Particular parts of the brain structure
A new study which could lead to new techniques to block or slow down the memory-destroying disease, researchers said.
For the analysis, the researchers examined brain samples from patients in memory clinics and discovered that the existence of healthful dendritic spines (connections between nerves) offer protection against Alzheimer’s in individuals whose brains possess proteins linked to the disease.
The findings, published recently in the Annals of Neurology, would be the first of their type, the study authors stated.
“Among the precursors of Alzheimer’s is that the growth in the mind of proteins called amyloid and tau, which we refer to as the pathology of Alzheimer’s disease,” said the study’s lead author, Jeremy Herskowitzsaid
He is an assistant professor with the University of Alabama in Birmingham School of Medicine’s division of neurology.
“But about 30 percent of the aging people possess amyloid and tau buildup but not develop dementia. Our analysis revealed that these folks had bigger, more varied dendritic spines compared to people who have dementia, suggesting that backbone health plays a important part in the beginning of illness,” Herskowitz said in a university news release.
Neurons, that are brain cells, which are constantly sending out dendritic spines in search of different neurons. When they link, a synapse — a market of advice — happens between nerves. This is the foundation for learning and memory, the investigators explained.
“One clear culprit in Alzheimer’s disease is that the reduction of dendritic spines and therefore the reduction of synapses,” Herskowitz said.
“This could impair the capacity to believe, so the premise was that people without dementia had wholesome [dendritic] spines and people with dementia didn’t. But nobody had gone in to see if this was accurate,” he noticed.

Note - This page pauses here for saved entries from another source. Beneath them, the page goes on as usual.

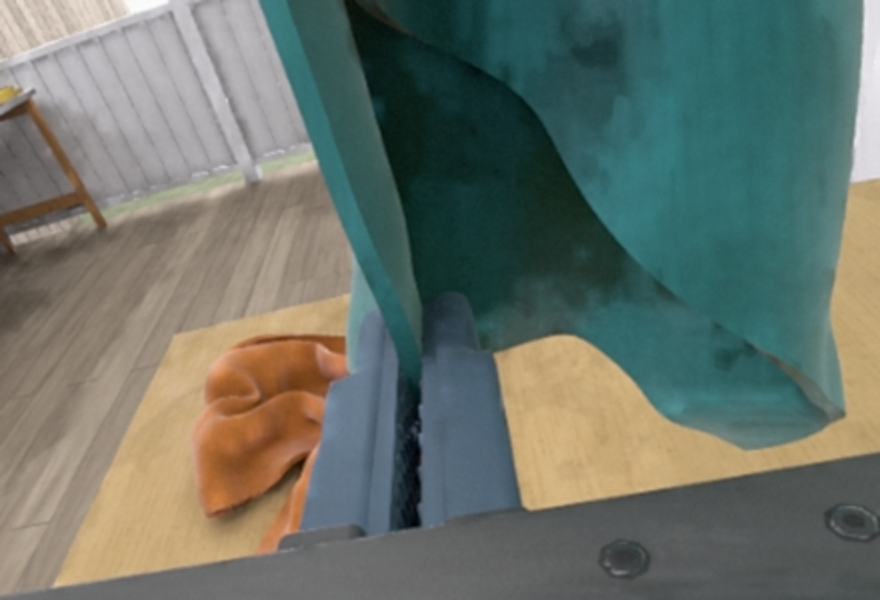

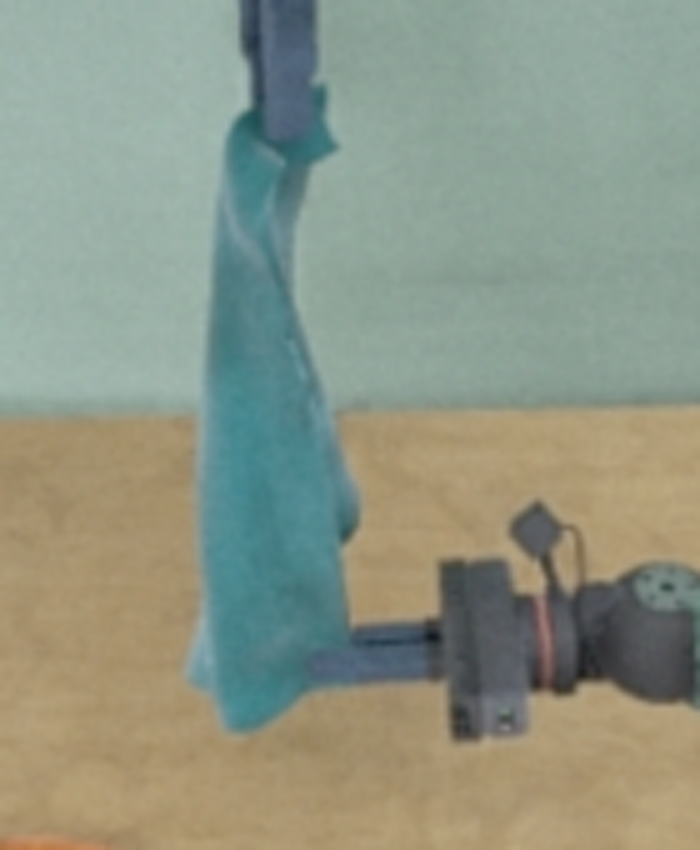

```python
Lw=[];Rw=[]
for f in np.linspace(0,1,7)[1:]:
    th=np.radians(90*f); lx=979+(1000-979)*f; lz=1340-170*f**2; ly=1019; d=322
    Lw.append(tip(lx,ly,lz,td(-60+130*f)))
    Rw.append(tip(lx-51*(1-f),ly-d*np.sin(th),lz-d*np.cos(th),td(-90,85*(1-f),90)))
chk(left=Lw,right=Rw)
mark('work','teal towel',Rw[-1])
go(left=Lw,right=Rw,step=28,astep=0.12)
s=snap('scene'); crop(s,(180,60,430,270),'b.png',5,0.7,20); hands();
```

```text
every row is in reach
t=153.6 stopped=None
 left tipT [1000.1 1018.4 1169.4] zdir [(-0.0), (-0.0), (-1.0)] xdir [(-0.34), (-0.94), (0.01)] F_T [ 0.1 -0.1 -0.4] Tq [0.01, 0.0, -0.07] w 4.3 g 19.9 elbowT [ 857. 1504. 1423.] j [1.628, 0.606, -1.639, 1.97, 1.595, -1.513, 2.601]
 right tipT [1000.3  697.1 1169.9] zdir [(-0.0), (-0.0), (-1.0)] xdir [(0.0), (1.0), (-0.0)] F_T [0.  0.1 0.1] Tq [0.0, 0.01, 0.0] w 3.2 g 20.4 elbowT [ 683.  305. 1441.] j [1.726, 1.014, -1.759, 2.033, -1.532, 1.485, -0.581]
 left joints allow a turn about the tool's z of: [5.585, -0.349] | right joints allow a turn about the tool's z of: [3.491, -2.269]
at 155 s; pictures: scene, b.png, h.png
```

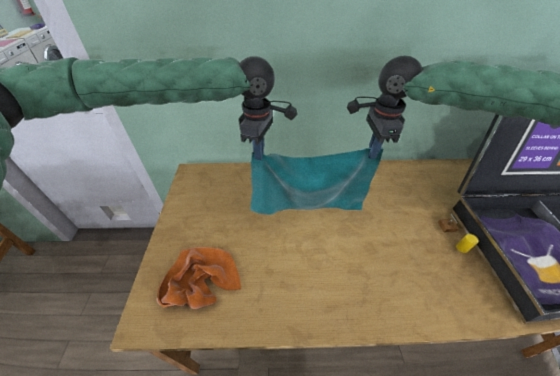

Healthy dendritic spines may be hereditary, or the consequence of healthful lifestyle habits — like good diet and exercise — that are proven to decrease the risk of dementia, Herskowitz said.
The newest findings give “a target for medication which would be made to encourage and preserve dendritic spine wellbeing in a bid to reconstruct neurons or stop their loss,” he added.
“This information indicates that rebuilding volunteers is potential. And as we’re better able to spot the gain of both amyloid and tau early in the development of this disease, even before symptoms appear, we may be able to one day provide a medicine which could lead to preserving healthful dendritic spines in people who have the Alzheimer’s pathology,” he concluded.